Friday, November 5, 2010

Fresh from the Garden

A few weeks ago my husband and I visited his family in the mountains of Virginia. His parents and his sister both have huge gardens that produce more fruit and vegetables than they're able to use. We were blessed to have them share their bounty with us and we came home with 3 giant zucchinis, a variety of squash, 2 huge pie pumpkins, 4 spaghetti squash, green peppers, fresh dill, cherry tomatoes, rhubarb, and a few pounds of freshly dug potatoes! Thankfully much of this is stays fresh for a long time and is also freezable. So I've been slowly roasting & pureeing the squash & pumpkins and preparing the other food to be frozen.

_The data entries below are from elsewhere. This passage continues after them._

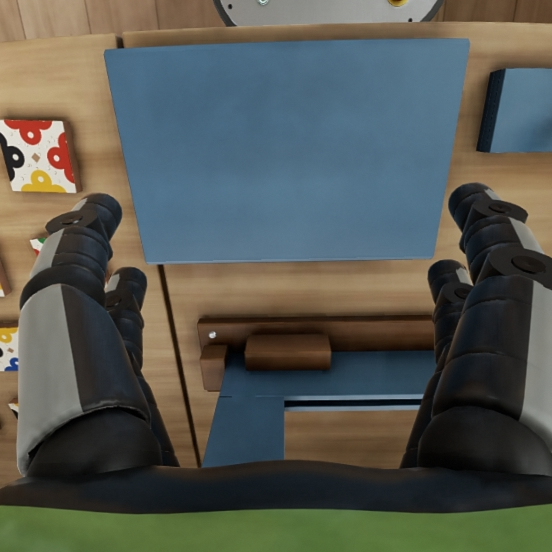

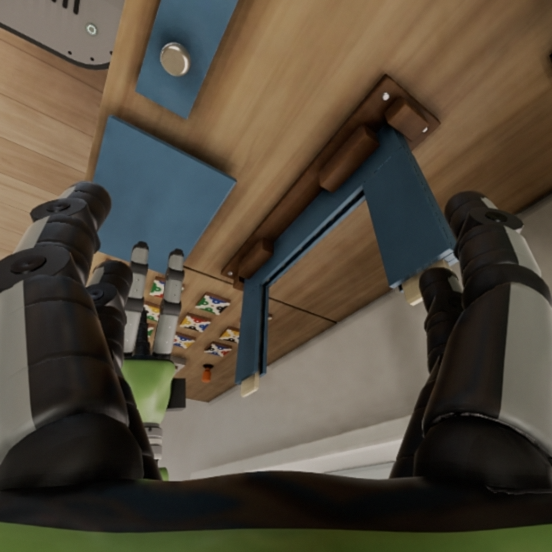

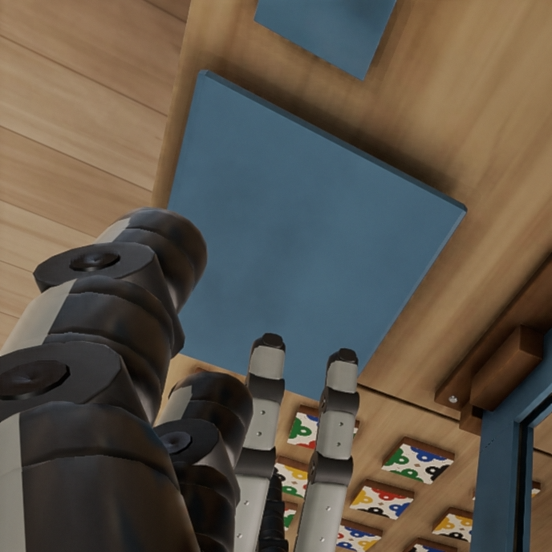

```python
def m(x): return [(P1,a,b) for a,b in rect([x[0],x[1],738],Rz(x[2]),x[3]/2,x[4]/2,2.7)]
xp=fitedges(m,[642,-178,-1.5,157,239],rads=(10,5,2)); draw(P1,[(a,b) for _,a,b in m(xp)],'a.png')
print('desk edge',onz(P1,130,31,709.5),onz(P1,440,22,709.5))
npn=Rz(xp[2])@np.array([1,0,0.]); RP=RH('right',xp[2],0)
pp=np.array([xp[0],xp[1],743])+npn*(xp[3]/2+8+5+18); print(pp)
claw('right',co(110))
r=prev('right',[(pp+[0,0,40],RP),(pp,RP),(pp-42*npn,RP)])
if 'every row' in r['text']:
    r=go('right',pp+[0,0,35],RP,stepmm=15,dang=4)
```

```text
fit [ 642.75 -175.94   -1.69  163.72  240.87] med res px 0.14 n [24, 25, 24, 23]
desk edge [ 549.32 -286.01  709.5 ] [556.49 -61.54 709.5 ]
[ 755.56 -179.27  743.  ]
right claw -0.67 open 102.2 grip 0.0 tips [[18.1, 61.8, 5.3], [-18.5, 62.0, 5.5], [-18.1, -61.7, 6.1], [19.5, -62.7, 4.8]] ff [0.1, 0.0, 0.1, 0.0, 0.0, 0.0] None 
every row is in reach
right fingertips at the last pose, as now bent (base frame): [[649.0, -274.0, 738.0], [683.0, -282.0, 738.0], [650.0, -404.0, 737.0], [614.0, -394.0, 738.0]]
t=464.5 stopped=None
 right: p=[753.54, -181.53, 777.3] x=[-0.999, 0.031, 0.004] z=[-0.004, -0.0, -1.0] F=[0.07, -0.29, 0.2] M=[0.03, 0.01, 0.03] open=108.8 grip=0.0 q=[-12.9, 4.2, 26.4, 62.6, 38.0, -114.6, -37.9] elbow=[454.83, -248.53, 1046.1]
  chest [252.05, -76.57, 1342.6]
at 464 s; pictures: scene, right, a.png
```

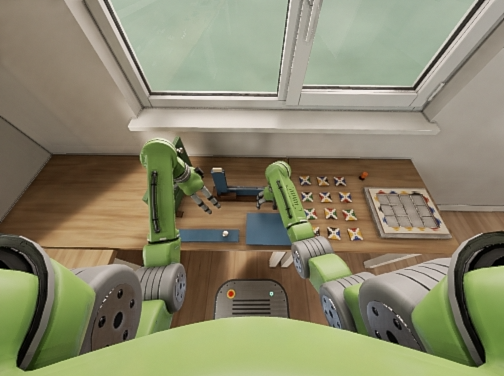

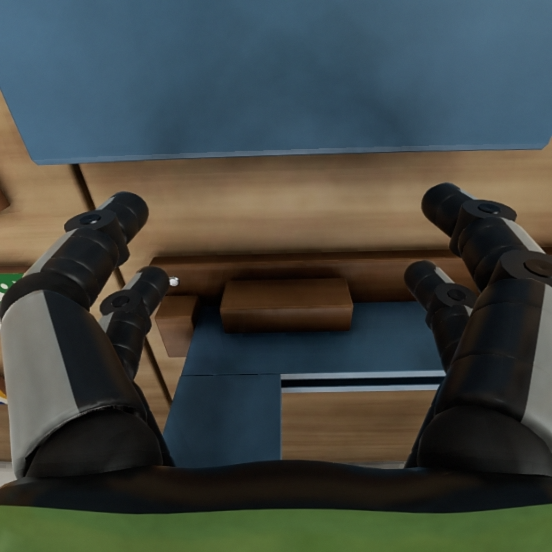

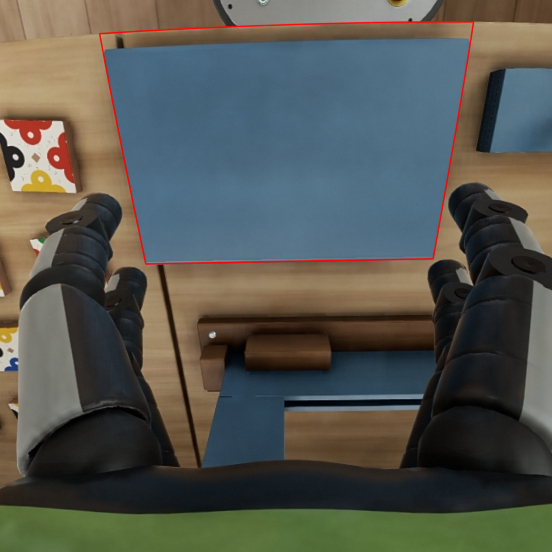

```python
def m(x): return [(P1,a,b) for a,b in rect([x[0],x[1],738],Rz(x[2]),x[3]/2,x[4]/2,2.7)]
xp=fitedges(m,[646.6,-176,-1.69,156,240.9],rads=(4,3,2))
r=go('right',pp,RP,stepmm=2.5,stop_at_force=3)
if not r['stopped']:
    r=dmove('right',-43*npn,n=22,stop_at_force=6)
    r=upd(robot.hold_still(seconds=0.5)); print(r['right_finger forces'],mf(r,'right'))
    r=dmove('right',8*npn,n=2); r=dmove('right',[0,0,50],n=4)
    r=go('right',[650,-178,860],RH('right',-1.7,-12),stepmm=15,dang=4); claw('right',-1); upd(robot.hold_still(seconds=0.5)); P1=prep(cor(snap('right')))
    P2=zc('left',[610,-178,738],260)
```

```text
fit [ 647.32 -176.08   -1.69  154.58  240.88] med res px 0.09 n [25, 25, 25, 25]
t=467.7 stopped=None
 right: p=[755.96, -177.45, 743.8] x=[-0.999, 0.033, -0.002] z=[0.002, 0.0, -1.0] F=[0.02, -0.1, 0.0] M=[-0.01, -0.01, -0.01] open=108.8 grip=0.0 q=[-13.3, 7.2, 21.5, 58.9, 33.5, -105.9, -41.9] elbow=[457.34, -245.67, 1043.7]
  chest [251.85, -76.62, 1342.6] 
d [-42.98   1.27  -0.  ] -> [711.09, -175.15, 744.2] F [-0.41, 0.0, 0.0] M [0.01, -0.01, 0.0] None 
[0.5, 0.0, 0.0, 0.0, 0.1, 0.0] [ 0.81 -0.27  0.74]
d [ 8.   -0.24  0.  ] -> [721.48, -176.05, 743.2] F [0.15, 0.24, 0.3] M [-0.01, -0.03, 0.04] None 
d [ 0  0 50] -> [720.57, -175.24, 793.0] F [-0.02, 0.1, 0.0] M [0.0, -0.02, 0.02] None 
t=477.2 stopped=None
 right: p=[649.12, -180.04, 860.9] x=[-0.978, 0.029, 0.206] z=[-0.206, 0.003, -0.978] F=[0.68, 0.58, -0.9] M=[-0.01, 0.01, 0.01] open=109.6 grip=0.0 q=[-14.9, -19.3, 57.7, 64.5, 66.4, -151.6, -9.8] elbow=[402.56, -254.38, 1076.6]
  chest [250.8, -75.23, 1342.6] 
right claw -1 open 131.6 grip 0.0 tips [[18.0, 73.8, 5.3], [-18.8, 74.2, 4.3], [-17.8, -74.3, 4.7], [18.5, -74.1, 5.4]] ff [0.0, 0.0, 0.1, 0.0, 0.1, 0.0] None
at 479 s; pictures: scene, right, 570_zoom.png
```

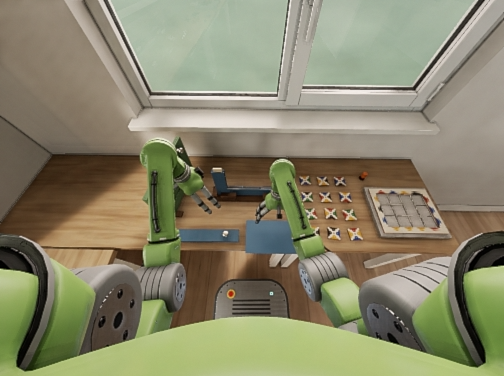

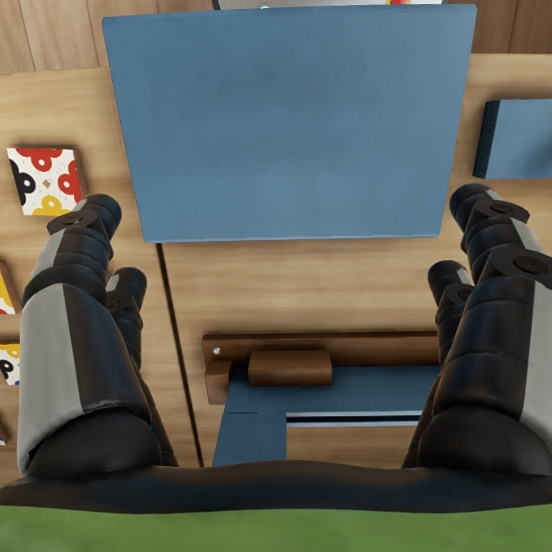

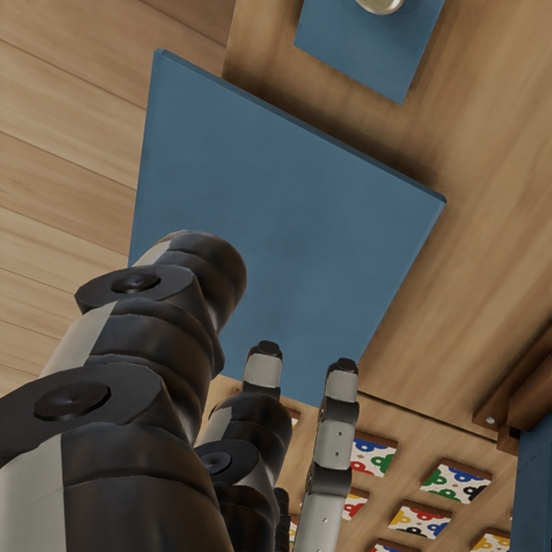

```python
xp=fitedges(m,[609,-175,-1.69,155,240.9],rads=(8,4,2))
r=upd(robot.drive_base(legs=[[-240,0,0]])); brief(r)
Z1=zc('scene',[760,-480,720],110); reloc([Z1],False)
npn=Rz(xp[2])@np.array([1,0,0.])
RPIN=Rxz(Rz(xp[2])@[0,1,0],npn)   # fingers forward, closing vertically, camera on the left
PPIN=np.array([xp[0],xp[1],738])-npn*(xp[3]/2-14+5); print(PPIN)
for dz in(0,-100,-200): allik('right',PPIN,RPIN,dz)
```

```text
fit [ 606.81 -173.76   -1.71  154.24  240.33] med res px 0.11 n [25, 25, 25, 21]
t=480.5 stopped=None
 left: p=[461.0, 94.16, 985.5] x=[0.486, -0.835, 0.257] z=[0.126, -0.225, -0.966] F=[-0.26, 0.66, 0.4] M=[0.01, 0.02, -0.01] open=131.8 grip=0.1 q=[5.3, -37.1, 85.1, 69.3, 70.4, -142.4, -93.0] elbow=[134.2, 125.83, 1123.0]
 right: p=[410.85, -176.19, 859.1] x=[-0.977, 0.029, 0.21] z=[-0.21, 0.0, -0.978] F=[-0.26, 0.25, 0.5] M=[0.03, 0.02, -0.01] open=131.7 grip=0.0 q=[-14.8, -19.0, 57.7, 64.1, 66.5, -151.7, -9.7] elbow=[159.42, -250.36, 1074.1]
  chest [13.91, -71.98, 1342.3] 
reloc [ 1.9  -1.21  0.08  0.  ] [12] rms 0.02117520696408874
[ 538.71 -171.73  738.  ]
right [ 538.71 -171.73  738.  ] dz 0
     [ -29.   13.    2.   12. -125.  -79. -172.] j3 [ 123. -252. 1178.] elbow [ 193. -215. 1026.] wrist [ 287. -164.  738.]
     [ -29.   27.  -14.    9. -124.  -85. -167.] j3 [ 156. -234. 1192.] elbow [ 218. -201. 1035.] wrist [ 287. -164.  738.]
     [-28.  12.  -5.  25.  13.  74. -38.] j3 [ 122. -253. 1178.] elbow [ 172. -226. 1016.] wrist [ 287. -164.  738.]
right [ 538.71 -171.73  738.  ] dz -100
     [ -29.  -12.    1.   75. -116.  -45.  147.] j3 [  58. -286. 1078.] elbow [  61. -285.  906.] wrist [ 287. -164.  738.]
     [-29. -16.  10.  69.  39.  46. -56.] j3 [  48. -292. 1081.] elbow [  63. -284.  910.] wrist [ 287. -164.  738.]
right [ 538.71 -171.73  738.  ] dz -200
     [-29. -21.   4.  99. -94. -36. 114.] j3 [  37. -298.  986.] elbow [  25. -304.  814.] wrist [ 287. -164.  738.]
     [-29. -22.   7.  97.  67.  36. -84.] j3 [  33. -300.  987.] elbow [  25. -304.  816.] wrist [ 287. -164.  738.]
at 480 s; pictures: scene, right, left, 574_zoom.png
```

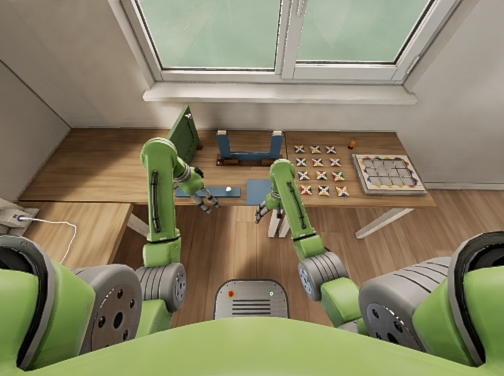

My mother-in-law gave me a fantastic recipe for zucchini bread and I found a great recipe for pumpkin muffins. I want to share both!

Lorraine's Zucchini Bread

3 eggs
2 c. sugar
1 c. vegetable oil
1 tbsp. vanilla
2 c. coarsely grated zucchini
2 c. flour
1 tbsp. cinnamon
2 tsp. baking soda
1 tsp. salt
1 1/4 tsp. baking powder

1) Preheat oven to 350 degrees. Grease and flour two loaf pans or one 10" bundt pan.
2) Beat eggs until frothy, beat in sugar, oil, and vanilla. Beat until thick and lemon colored. Stir in zucchini.
3) Mix dry ingredients together and add to batter. Pour into pans. Bake 50-60 minutes or until loaves spring back at a touch.

Pumpkin Chocolate Chip Muffins

1 1/2 c. all-purpose flour
1 tsp. baking soda
1 tsp. cinnamon
1/4 tsp. ground ginger
1/4 tsp. ground cloves
1/4 tsp. freshly ground nutmeg
1/2 tsp. salt
1/2 c. unsalted butter, room temperature
1 c. white sugar
2 eggs
1 tsp. pure vanilla
3/4 c. solid packed pumpkin puree
1 c. semisweet chocolate chips

1) Preheat oven to 350 degrees. Line or grease 12 muffin tins.
2) In a large bowl, sift together flour, baking soda, ground spices, and salt.
3) In a mixer bowl, cream butter and sugar until light and fluffy. Add eggs, one at a time, beating well after each. Beat in vanilla. Scape down sides of bowl. With mixer on low, alternately add flour mixture and pumpkin puree, in three additions, beginning and ending with flour. Fold in chocolate chips.
4) Fill muffin cups evenly. Bake 18-20 minutes or until firm to touch and toothpick comes out clean.